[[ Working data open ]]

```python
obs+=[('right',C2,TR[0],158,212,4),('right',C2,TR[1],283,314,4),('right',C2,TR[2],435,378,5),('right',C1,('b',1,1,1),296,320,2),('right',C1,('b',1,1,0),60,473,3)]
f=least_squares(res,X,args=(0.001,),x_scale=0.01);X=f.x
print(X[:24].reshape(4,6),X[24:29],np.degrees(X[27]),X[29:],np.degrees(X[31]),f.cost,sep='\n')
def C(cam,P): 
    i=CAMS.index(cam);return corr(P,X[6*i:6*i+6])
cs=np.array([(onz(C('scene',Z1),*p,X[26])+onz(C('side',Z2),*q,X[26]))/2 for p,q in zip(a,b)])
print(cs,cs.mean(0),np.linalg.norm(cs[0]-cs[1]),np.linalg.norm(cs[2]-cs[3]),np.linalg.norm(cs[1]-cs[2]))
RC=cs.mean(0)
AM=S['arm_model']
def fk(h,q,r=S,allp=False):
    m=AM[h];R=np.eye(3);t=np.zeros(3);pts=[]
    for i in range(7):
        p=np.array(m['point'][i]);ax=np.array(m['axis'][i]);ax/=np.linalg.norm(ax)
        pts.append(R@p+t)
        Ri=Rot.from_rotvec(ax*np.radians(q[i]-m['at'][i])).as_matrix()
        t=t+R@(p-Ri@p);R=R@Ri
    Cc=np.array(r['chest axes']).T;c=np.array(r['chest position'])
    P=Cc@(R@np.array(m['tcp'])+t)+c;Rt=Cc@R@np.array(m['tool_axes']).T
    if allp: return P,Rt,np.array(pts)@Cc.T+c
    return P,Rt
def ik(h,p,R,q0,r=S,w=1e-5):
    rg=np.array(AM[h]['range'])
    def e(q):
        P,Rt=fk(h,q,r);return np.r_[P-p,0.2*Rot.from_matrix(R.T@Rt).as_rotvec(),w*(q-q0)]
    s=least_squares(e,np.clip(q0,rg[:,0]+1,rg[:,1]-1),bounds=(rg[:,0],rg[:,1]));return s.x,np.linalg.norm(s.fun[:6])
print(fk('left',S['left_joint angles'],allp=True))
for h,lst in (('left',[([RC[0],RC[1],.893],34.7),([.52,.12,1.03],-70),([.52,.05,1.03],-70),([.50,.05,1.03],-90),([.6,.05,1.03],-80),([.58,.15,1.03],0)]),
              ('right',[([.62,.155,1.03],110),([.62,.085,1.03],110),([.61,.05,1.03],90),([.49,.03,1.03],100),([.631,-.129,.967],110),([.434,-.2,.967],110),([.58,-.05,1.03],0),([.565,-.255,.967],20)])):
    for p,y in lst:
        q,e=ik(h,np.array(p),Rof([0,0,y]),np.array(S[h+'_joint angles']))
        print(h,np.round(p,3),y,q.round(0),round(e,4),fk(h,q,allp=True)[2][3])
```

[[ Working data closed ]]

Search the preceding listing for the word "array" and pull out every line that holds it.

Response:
cs=np.array([(onz(C('scene',Z1),*p,X[26])+onz(C('side',Z2),*q,X[26]))/2 for p,q in zip(a,b)])
        p=np.array(m['point'][i]);ax=np.array(m['axis'][i]);ax/=np.linalg.norm(ax)
    Cc=np.array(r['chest axes']).T;c=np.array(r['chest position'])
    P=Cc@(R@np.array(m['tcp'])+t)+c;Rt=Cc@R@np.array(m['tool_axes']).T
    if allp: return P,Rt,np.array(pts)@Cc.T+c
    rg=np.array(AM[h]['range'])
        q,e=ik(h,np.array(p),Rof([0,0,y]),np.array(S[h+'_joint angles']))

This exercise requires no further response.